In our first opinion, we affirmed the judgment of the district court, relying in part on the affidavit of Harlan C. Schriner, Jr., M.D., a pediatrician who opined that Schrein's actions did not constitute or arise out of professional services and that Schrein's actions thus did not breach any applicable standard of care. Appellants filed timely motions for rehearing, arguing in part that this court erred in relying on Schriner's affidavit because the affidavit, although present in the record on appeal, had not been received into evidence by the district court. We granted appellants' motions for rehearing. We ordered that the issues on rehearing include all the issues originally briefed and offered the parties leave to file supplemental briefs addressing the following additional issues:


(1) Did the district court rule on appellants' objections to the affidavits of Schriner offered in each of these cases at the time the objections were made?

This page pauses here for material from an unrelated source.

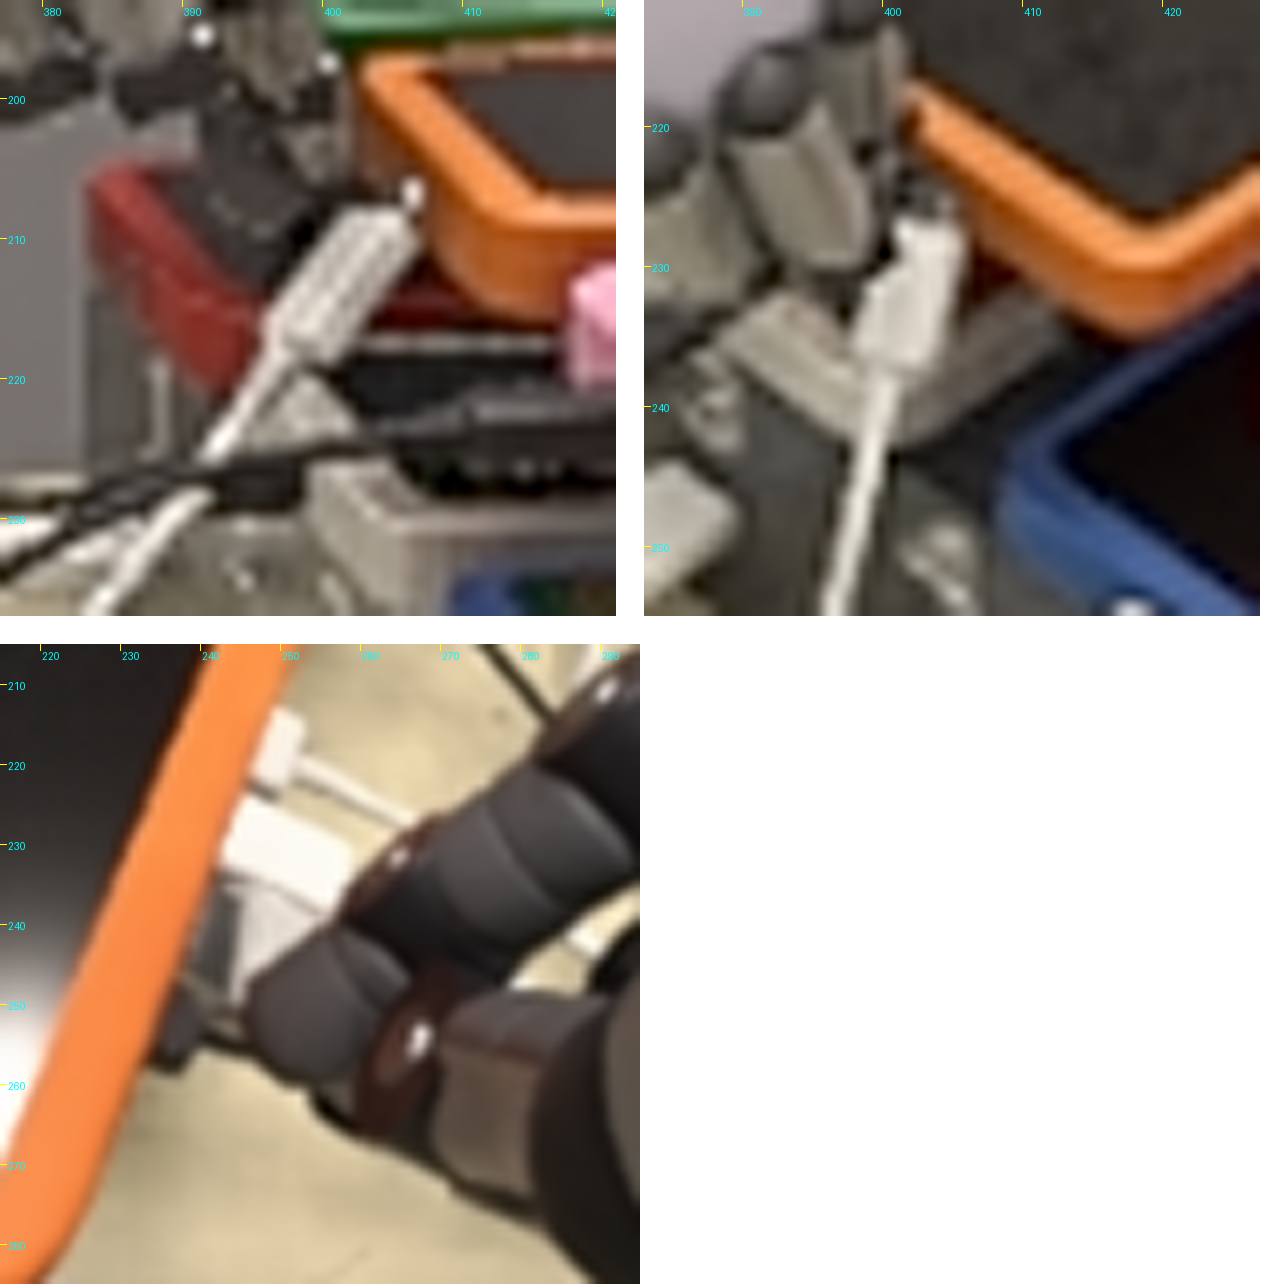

(2) If there were no rulings at the time of the objections, did appellants insist upon rulings prior to submission of the motions for summary judgment? If not, were the objections waived?


(3) Were the objections and/or the grounds upon which they were based addressed and resolved by the district court in its order of July 28, 2000, and if so, how were the issues resolved?

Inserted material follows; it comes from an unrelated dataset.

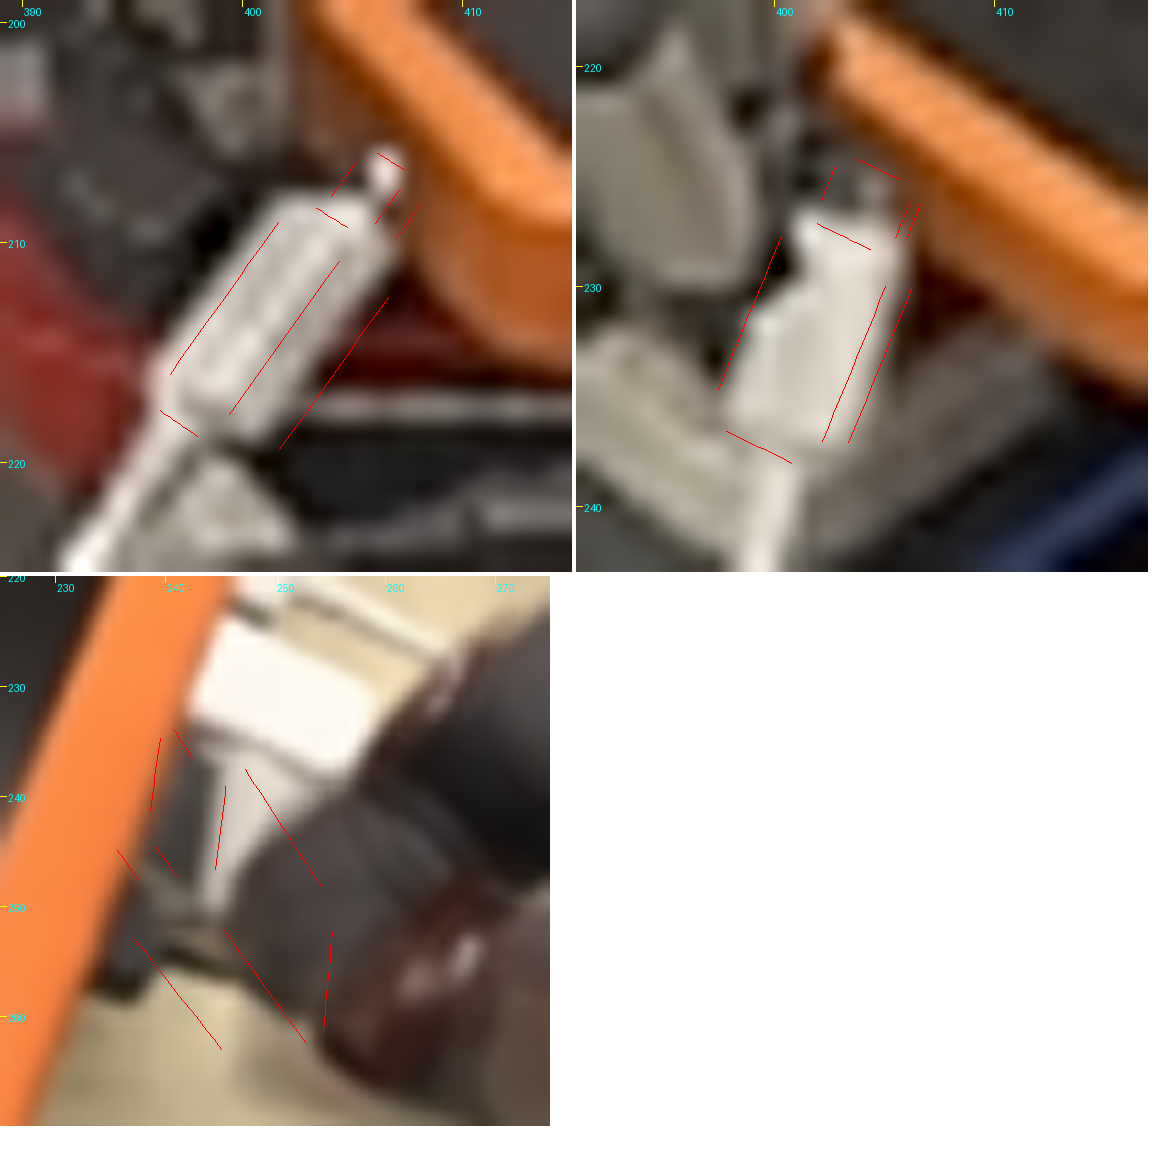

(4) Did the district court rule on appellants' alternative requests for a continuance pursuant to Neb. Rev. Stat. ยง 25-1335 (Reissue 1995) at the time the requests were made?

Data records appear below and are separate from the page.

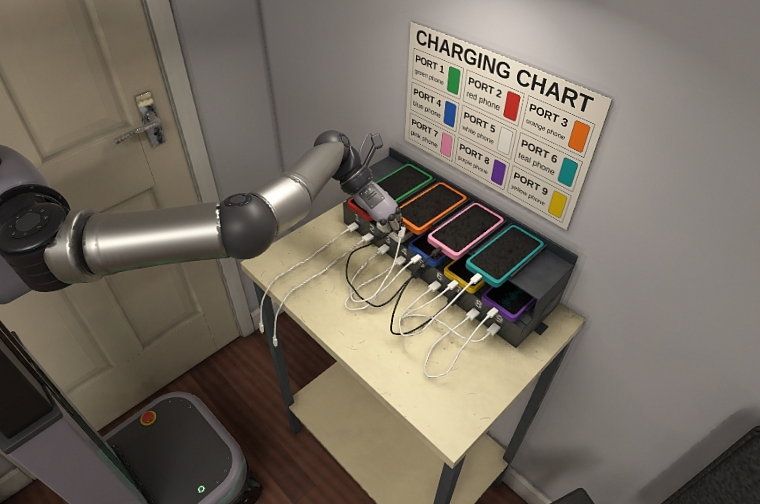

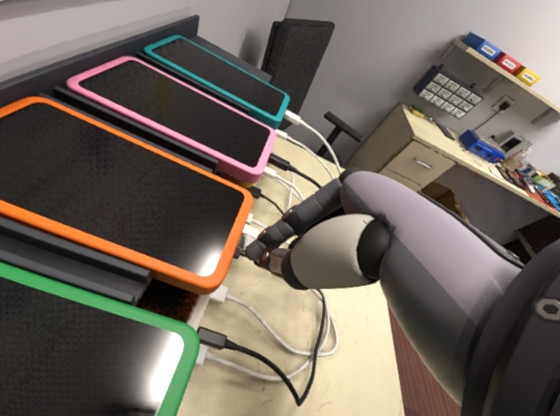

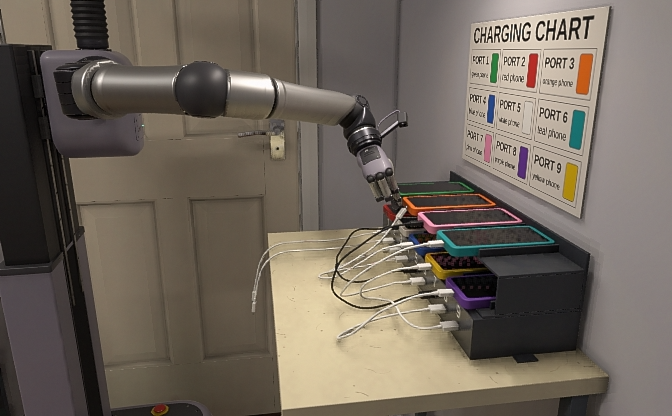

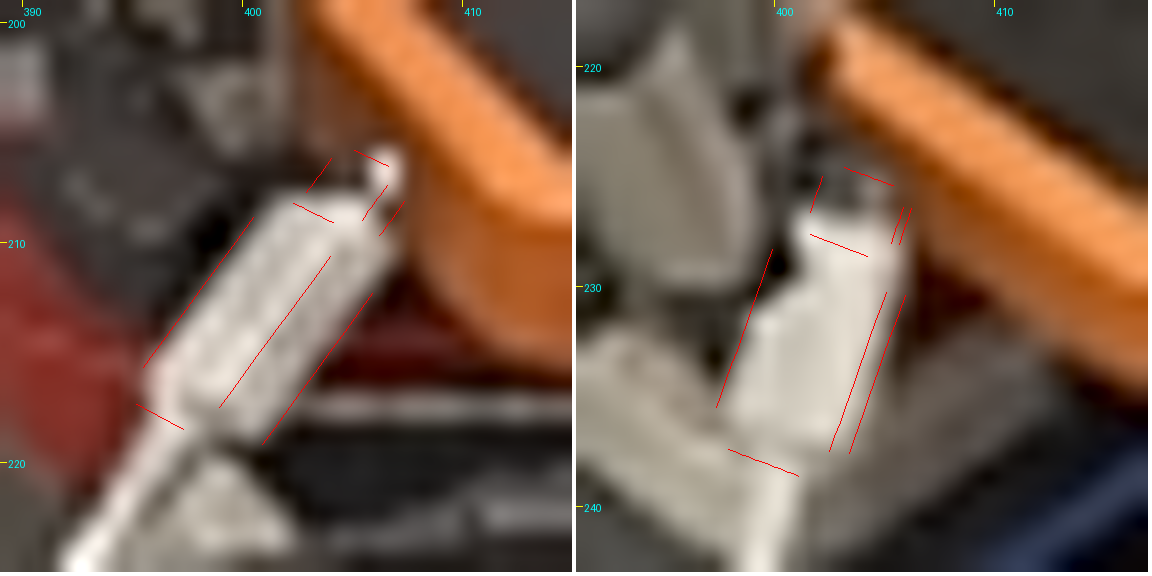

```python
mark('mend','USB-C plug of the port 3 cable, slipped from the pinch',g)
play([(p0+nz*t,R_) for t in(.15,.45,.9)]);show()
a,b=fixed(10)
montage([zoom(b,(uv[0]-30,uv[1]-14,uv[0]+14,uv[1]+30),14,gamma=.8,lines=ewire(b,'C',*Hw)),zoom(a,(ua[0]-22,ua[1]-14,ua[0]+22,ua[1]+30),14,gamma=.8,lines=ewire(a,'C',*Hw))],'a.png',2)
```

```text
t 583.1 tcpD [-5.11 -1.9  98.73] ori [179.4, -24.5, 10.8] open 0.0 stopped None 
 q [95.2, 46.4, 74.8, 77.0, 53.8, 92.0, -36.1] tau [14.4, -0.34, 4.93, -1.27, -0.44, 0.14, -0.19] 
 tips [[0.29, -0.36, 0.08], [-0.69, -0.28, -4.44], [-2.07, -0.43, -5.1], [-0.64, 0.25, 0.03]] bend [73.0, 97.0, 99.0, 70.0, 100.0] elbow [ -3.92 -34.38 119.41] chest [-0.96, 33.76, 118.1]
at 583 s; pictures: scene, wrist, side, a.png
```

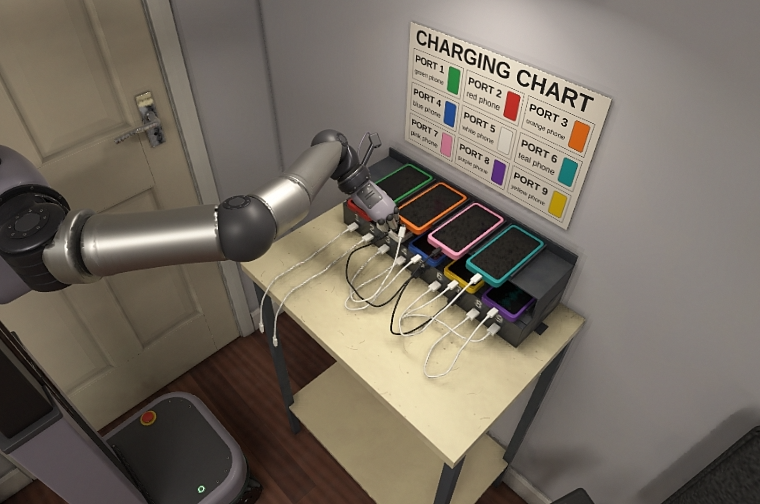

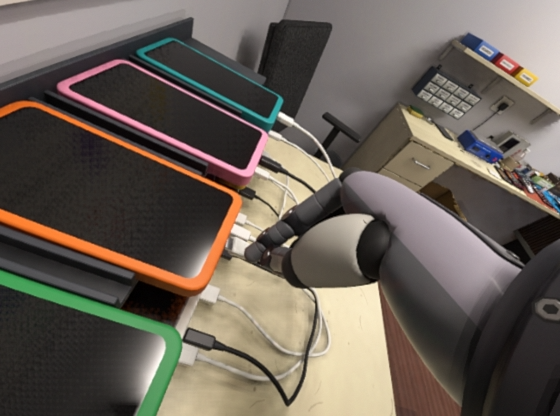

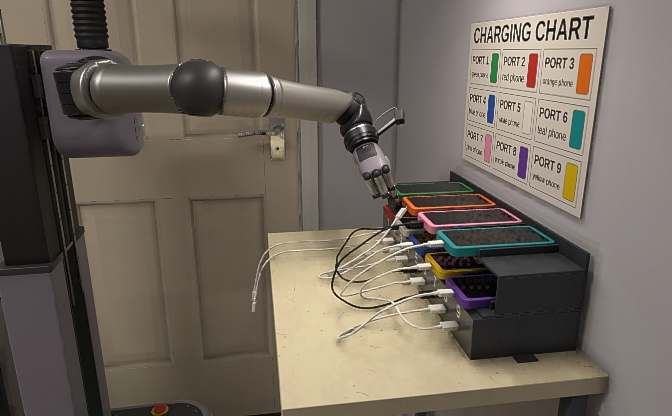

(5) If not, did appellants insist upon such rulings prior to submission of the motions for summary judgment? If not, were the requests for continuance waived?


STANDARD OF REVIEW


[1,2] Summary judgment is proper only when the pleadings, depositions, admissions, stipulations, and affidavits in the record disclose that there is no genuine issue as to any material fact or as to the ultimate inferences that may be drawn from those facts and that the moving party is entitled to judgment as a matter of law. Pinkard v. Confederation Life Ins. Co., ante p. 312, 647 N.W.2d 85 (2002). In reviewing a summary judgment, an appellate court views the evidence in a light most favorable to the party against whom the judgment is granted and gives such party the benefit of all reasonable inferences deducible from the evidence. Id.


The meaning of an insurance policy is a question of law, in connection with which an appellate court has an obligation to reach its own conclusions independent of the determination made by the lower court. See American Fam. Mut. Ins. Co. v. Hadley, ante p. 435, 648 N.W.2d 769 (2002).